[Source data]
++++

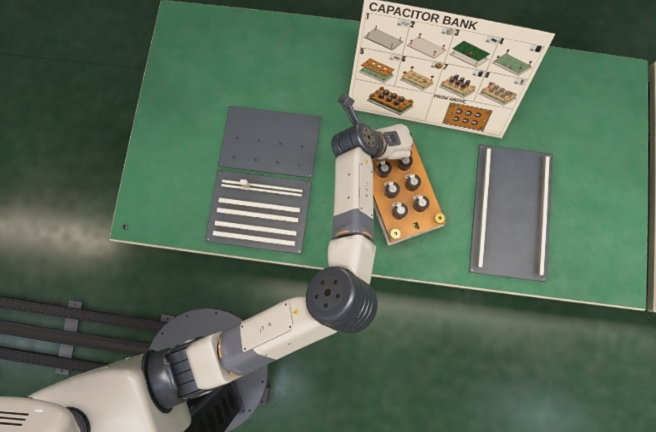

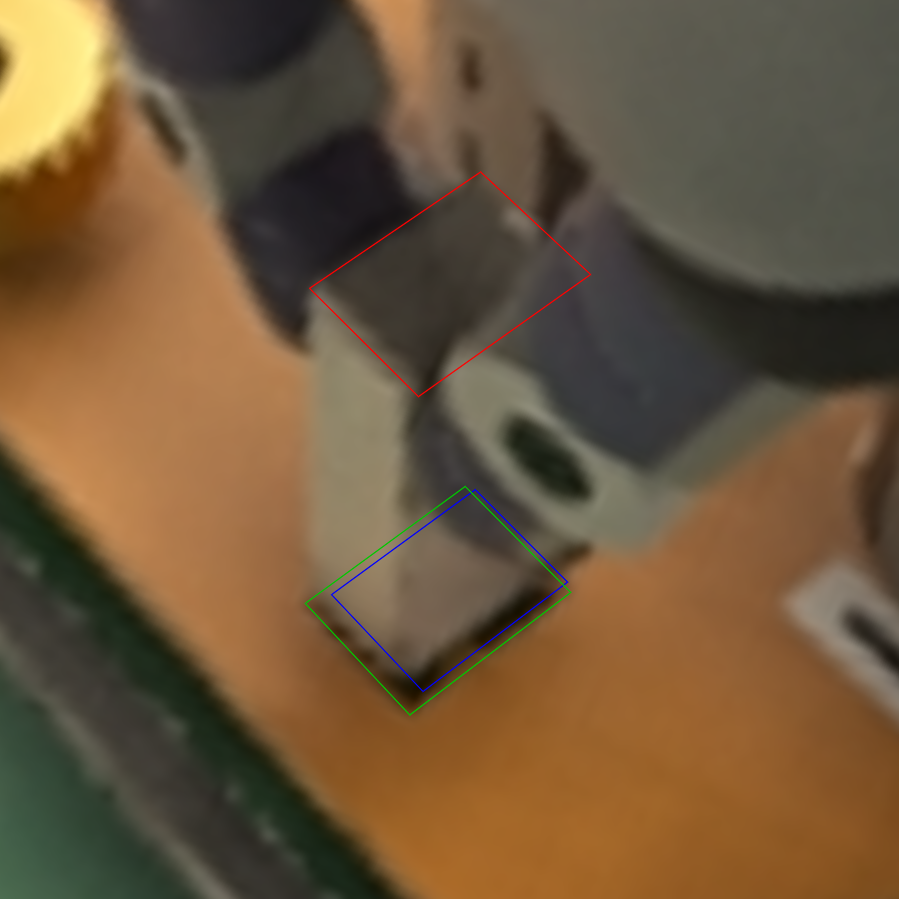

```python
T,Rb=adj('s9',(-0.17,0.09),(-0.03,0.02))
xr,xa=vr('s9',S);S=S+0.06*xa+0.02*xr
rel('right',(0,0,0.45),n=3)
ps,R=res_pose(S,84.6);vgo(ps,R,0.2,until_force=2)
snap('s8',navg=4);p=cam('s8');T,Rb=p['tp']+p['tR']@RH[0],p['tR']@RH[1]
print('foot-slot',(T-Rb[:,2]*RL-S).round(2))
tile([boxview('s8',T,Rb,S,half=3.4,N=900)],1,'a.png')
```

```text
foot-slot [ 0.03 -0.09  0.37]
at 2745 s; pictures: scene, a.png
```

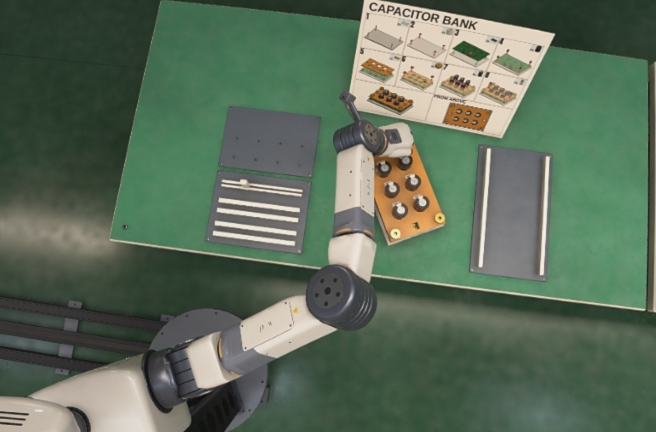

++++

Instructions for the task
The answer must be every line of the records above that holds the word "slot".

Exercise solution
print('foot-slot',(T-Rb[:,2]*RL-S).round(2))
foot-slot [ 0.03 -0.09  0.37]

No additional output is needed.